XOH, XOR ⁴ , XOCOR ⁴ , XOCONHR ⁴ , XOCOOR ⁴ , XCOR ⁴ , XC (NOH) R ⁴ , XC (NOR ⁴ ), XC (NO (COR ⁴ )) R ⁴ ,

XCOOH, XCOOR ⁴ , XCONH 2, XCONHR ⁴ , XCONR ⁴ R ⁴ , XCONHOH,

XCONHOR ⁴ , XCOSR ⁴ ,

XSR ^4, XSOR ^4, XSO2R ^4, SO2NH2, S02NHR ^4, S0 ₂ NR ⁴ R ^4,

N0 _2, XNHR ^4, XNR ⁴ R ^4, XNHS0 ₂ R ^4, XN (S0 ₂ R ⁴⁾ S0 ₂ R ^4, XNR ⁴ S0 ₂ R ^4, R ^4, where two substituents on R ^2, if they are ortho to one another , so they can be linked together Methanediylbisoxy, ethane-1,2-diylbisoxy, propane-1,3-diyl, butane-1, 4-diyl,

R ^{3 is} a radical selected from the group comprising hydrogen, F, Cl, Br, CH ₃ , C ₂ H ₅ , CF ₃ , C ₂ F ₅ , OH, OR ⁴ , NHSO ₂ R ⁶ and NHCOR ⁴ , wherein R ⁴ and R ^{6 have} the meanings given below,

A Ci.-io-alkanediyl, C ₂ -ιo-alkenediyl, C- ₂ -ιo-alindiyl, (C ₀ -5-alkanediyl-C _3-7 - cycloalkanediyl-co-5-alkanediyl), where in a 5- be membered cycloalkyl ring, a ring member may be an N or an O and may be in a 6- or 7-membered cycloalkyl ring one or two ring members N and / or 0, wherein ring nitrogens optionally with C-ι _-3 alkyl or C ₃ alkanoyl can be substituted, in the above-mentioned aliphatic chains one carbon atom or two carbon atoms for O, NH, NCι _-3 - ₃ alkanoyl can be replaced alkyl, NC-ι-,

B is a radical selected from the group comprising COOH, COOR ⁵ ,

CONH ₂ , CONHR ⁵ and CONR ^ ^' , each attached to a C atom of group A, wherein the radicals R ⁵ and R ^5' are selected independently of one another according to the meanings given below,

O

R ⁴ and R ^{4 are the} same as stated above, R ⁵ and R ⁵ are each independently a radical selected from among

Group comprising C _1-6 alkyl, C _2- 6 alkenyl, C ₂ -6-alkynyl, where one carbon atom to O, S, SO, S0 _2, NH, NC _1-3 alkyl or NC _{1 -3} alkanoyl may be replaced, further (co-3-alkanediyl-C3 cycloalkyl), wherein ring 0, in a five-membered cycloalkyl ring one ring member ring N or and in one six- or seven-membered cycloalkyl ring or two ring members each of ring N and / or ring O atoms may be, where the ring N atoms _-3 alkanoyl may be optionally substituted with Cι _-3 alkyl or Cι, and also (co-3-alkanediyl -Phenyl) and

(Co-3-alkanediyl-heteroaryl) wherein the heteroaryl group is five- or six-membered and contains one or two heteroatoms selected from the group comprising N, S and O, with all of the aforementioned alkyl and cycloalkyl radicals having one radical selected from the group comprising _CF3, C2F5, OH, OCi.
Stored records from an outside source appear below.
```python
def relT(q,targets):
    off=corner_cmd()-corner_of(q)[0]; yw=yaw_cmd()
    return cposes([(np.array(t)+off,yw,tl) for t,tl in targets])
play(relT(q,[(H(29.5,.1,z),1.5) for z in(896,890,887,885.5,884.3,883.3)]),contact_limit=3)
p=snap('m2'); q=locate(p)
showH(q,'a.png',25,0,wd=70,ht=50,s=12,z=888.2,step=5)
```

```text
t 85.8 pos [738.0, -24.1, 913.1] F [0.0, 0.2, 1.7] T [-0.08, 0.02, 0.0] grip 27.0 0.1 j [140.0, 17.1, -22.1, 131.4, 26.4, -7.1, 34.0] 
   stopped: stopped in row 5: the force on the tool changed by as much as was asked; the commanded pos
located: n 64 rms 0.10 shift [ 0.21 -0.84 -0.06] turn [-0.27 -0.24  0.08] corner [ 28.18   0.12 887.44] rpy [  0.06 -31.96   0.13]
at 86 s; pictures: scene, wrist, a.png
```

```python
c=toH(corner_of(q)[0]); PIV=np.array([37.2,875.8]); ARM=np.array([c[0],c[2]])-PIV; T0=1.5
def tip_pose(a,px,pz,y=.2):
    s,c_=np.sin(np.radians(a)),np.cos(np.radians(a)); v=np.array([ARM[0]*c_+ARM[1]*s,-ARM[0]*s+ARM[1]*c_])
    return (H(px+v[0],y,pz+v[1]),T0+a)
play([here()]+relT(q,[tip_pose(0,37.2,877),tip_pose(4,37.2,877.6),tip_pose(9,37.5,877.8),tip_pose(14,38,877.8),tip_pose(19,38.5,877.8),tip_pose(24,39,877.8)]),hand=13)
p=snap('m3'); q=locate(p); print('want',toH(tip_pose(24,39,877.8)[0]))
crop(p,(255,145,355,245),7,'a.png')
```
3-alkyl, NH _2> NH-Cι _-3 alkyl, NH-Cι _-3 alkanoyl, N (C _1-3 alkyl) _2, N (C _1-3 - alkyl) (C _1-3 alkanoyl ), COOH, CONH ₂ and COO-C _1-3 alkyl, and all of the aforementioned phenyl and heteroaryl groups having up to two radicals selected from the group comprising F, Cl, Br, CH ₃ , C 2 H 5, OH, OCH ₃ , OC ₂ H ₅ , NO ₂ , N (CH ₃ ) ₂ , CF ₃ , C ₂ F ₅ and S0 ₂ NH ₂ , and / or may also carry a fused methanediylbisoxy or ethane-1,2-diylbisoxy group or R ⁵ and R ⁵ together with the amide N atom of β form a five- to seven-membered, saturated or unsaturated heterocyclic ring containing another N- or O- or S-

May contain atom and may be substituted by the C _1-4 alkyl, (Co-2-alkanediyl Cι _-4 alkoxy), Cι- alkoxycarbonyl, aminocarbonyl or phenyl,

R ^{6 is} a phenyl or heteroaryl group, wherein the heteroaryl group is five- or six-membered and contains one or two heteroatoms selected from the group comprising N, S and O, and wherein the phenyl and heteroaryl groups substituted with up to two radicals selected from the group comprising F, Cl, Br, CH _3> C ₂ H _5l OH, OCH ₃ , OC ₂ H ₅ , NO ₂ , N (CH ₃ ) ₂ , CF ₃ , C ₂ F ₅ and S0 ₂ NH ₂ , or can also carry a fused Methandiylbisoxy- or ethane-1, 2-diylbisoxygruppe, means.

8. Use of a benzimidazole according to claim 6 or 7, characterized in that R ^{3 is} hydrogen and Y- A d ₆ -alkyleneoxy.